#JeSuisItalie, stampa belga appoggia l’Italia: “10mila morti non sono abbastanza?”

Il giornale Le Soir attacca l’egoismo dei Paesi europei, ma anche “l’ipocrisia e l’ambiguità” delle istituzioni Ue. Critiche alla von der Leyen: “Ricordati che vivi a Bruxelles, non più a Berlino”

Il quotidiano belga Le Soir, con un articolo dell’editorialista economica Béatrice Delvaux, ha lanciato l'hashtag #JesuisItalie a sostegno del Paese europeo più colpito dal coronavirus e il cui Governo è stato protagonista di un duro scontro con i Paesi del Nord Europa, Germania a Olanda in primis. “Ma quale crimine avranno mai commesso questi italiani per fare in modo che oltre 10mila morti non siano abbastanza per ricevere sostegno degli altri Paesi europei, senza esclusioni?”, si chiede la giornalista. 

Il progetto europeo in crisi

“È questo ciò che è diventato il progetto europeo?”, si chiede ancora la Delvaux, “una versione B degli Stati Uniti in cui si assiste alla morte altrui solo quando si può dimostrare di aver pagato abbastanza e senza aver saltato una scadenza?
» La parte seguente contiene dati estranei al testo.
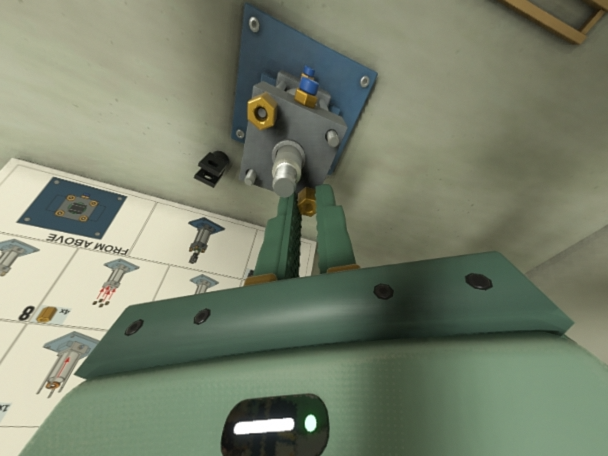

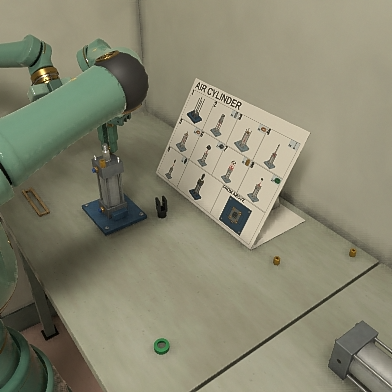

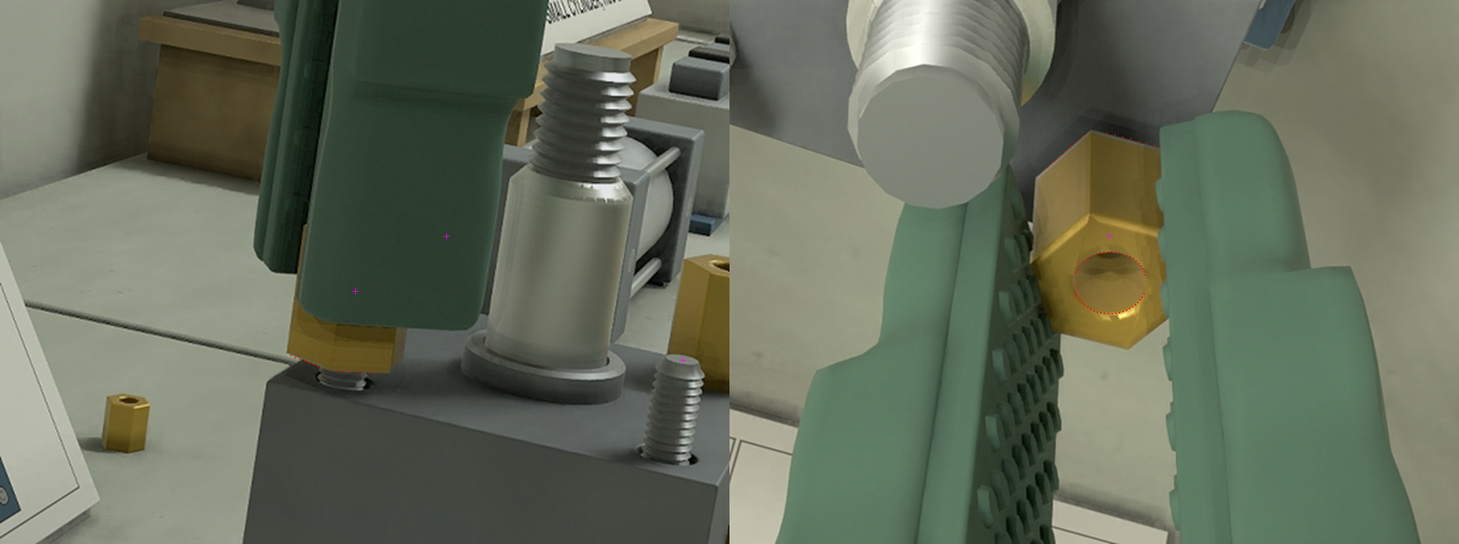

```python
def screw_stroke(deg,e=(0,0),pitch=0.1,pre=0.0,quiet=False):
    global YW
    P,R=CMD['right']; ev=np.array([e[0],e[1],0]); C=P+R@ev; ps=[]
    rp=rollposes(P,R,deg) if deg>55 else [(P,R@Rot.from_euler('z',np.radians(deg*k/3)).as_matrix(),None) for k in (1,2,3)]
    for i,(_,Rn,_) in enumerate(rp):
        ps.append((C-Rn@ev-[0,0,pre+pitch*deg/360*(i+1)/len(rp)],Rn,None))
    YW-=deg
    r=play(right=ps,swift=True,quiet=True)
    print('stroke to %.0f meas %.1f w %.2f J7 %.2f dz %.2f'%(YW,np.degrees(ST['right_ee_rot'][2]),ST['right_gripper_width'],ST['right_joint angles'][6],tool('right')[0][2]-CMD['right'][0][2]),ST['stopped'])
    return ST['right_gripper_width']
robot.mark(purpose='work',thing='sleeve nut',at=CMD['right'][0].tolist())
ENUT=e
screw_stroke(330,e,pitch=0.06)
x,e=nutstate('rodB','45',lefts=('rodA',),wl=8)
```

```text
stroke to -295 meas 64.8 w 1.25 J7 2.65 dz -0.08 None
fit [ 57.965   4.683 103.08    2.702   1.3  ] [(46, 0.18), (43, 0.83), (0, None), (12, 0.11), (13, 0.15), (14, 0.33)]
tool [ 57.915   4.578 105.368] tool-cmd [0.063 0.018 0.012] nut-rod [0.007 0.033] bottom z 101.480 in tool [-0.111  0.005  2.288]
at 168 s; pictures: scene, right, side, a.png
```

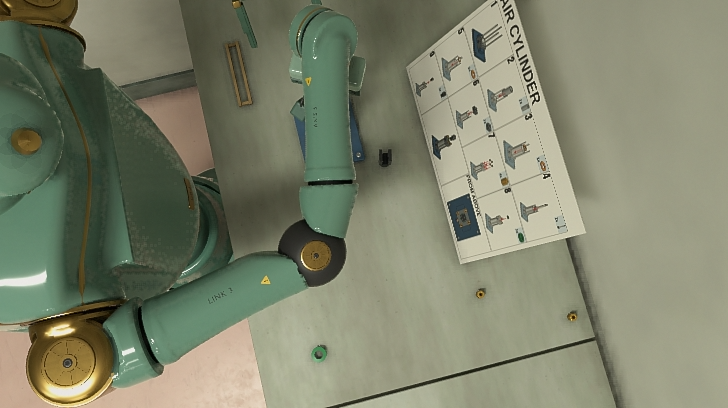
È questo lo stile di vita europeo?”. L’editorialista definisce lo scontro in atto “il contrario di ciò che volevamo diventare, di ciò che dicevamo di essere e, soprattutto, di ciò che volevamo creare”.

"L'ambiguità costruttiva" di Michel

Richiamando alla recente riunione del Consiglio europeo, nella quale è emerso lo scontro tra italiani, spagnoli e portoghesi da una parte e tedeschi e olandesi dall’altra, la giornalista belga se le prende con il connazionale Charles Michel, presidente del Consiglio europeo, reo di essere riuscito “a mascherare la disunità pubblica” dimostrando una “ambiguità costruttiva” di fronte alla quale “molti osservatori dell'Unione non avuto parole abbastanza dure per crocifiggerla”.

"L'ambiguità ipocrita" della von der Leyen

“Ma il peggio non era ancora stato raggiunto”, prosegue la giornalista. “Poche ore dopo, la presidente della Commissione (Ursula von der Leyen, ndr) ha silurato gli sforzi del presidente del Consiglio europeo rendendo la sua ‘ambiguità costruttiva’, una ‘ambiguità ipocrita’”. “In un'intervista con la 'sua' stampa tedesca - prosegue la Delvaux - Ursula von der Leyen ha escluso qualsiasi uso di 'coronabond', chiamandoli ‘slogan'. Da allora la dichiarazione è stata corretta”, ricorda la giornalista, tenendo conto che la politica tedesca ha fatto sapere di essere stata fraintesa nella traduzione dell’intervista. Una parziale marcia indietro giudicata comunque negativamente dalla giornalista che attacca: “Signora von der Leyen, la tua casa adesso è Bruxelles e non più Berlino”.

La parte giusta 

“I coronabond potrebbero non essere la risposta, ma non è questo il problema”, aggiunge la Delvaux. “Siamo tornati in uno di quei momenti in cui i politici scelgono di essere o meno dalla parte giusta della storia”, conclude la giornalista nella sua dichiarazione di appoggio alla chiamata alla solidarietà lanciata dall’Italia e da altri Governi.